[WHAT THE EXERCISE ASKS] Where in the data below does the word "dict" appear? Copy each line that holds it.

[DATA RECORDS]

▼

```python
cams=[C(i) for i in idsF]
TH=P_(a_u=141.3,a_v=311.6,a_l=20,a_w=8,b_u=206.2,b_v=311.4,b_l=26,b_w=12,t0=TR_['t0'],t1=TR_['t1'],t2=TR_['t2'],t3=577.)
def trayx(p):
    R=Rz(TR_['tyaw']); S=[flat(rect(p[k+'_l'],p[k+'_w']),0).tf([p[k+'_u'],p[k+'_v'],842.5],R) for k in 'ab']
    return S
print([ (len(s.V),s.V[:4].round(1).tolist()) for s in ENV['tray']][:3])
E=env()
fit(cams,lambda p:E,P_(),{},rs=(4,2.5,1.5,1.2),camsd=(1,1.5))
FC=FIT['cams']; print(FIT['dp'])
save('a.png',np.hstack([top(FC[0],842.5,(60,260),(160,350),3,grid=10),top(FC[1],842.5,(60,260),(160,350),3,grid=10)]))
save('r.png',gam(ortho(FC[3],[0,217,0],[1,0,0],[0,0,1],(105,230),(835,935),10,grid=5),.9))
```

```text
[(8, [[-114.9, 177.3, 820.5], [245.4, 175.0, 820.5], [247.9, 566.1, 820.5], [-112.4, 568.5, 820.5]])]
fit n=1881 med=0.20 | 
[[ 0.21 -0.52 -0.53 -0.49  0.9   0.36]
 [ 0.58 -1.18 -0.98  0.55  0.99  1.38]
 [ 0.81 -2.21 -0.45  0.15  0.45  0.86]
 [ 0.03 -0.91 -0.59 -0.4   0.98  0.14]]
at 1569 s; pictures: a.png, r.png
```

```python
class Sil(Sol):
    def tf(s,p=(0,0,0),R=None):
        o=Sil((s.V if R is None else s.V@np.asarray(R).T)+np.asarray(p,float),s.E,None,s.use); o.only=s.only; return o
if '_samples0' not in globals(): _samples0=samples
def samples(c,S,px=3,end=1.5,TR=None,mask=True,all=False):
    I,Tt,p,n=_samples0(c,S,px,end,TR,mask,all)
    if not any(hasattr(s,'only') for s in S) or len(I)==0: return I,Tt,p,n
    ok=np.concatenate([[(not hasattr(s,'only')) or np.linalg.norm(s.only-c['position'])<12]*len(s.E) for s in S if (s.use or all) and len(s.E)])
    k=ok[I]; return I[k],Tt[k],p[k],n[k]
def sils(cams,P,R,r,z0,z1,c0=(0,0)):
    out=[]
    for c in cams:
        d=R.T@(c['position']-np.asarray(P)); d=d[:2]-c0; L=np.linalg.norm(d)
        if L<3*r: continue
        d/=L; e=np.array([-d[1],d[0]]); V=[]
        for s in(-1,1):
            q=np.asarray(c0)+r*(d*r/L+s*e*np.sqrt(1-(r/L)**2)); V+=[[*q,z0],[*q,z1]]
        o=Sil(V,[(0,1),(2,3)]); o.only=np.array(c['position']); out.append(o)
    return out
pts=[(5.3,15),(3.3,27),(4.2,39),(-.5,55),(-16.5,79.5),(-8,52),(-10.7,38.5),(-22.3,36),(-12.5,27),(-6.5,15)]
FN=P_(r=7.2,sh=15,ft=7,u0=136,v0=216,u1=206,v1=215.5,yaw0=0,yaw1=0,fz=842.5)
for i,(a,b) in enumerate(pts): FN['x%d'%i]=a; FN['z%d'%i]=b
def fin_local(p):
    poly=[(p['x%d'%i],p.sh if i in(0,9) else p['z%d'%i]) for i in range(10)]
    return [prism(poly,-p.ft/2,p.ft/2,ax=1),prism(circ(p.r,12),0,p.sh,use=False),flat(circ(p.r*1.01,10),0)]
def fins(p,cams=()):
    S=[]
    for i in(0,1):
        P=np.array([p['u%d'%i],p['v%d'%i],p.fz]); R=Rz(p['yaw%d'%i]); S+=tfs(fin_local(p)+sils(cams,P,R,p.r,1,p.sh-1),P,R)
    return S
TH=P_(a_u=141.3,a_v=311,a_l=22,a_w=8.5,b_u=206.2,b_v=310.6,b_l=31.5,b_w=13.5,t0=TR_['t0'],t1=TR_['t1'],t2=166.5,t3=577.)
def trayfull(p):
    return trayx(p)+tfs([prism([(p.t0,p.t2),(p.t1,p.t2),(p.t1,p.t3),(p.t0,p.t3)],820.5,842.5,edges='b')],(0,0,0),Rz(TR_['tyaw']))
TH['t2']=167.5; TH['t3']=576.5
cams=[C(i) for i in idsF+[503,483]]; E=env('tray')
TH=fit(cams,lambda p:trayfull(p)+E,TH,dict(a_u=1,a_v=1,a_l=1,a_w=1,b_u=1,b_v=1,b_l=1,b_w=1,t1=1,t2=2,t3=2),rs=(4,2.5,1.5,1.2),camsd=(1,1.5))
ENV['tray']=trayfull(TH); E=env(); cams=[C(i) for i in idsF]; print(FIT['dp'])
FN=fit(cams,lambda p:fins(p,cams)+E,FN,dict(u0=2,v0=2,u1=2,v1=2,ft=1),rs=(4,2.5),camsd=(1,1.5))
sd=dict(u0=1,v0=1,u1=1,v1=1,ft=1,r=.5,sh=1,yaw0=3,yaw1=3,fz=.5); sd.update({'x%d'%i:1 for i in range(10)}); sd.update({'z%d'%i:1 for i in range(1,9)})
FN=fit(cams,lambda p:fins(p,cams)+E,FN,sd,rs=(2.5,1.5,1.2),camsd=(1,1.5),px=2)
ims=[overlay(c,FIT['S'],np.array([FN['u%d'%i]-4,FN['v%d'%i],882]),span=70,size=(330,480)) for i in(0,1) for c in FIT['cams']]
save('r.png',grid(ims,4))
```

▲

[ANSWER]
TH=fit(cams,lambda p:trayfull(p)+E,TH,dict(a_u=1,a_v=1,a_l=1,a_w=1,b_u=1,b_v=1,b_l=1,b_w=1,t1=1,t2=2,t3=2),rs=(4,2.5,1.5,1.2),camsd=(1,1.5))
FN=fit(cams,lambda p:fins(p,cams)+E,FN,dict(u0=2,v0=2,u1=2,v1=2,ft=1),rs=(4,2.5),camsd=(1,1.5))
sd=dict(u0=1,v0=1,u1=1,v1=1,ft=1,r=.5,sh=1,yaw0=3,yaw1=3,fz=.5); sd.update({'x%d'%i:1 for i in range(10)}); sd.update({'z%d'%i:1 for i in range(1,9)})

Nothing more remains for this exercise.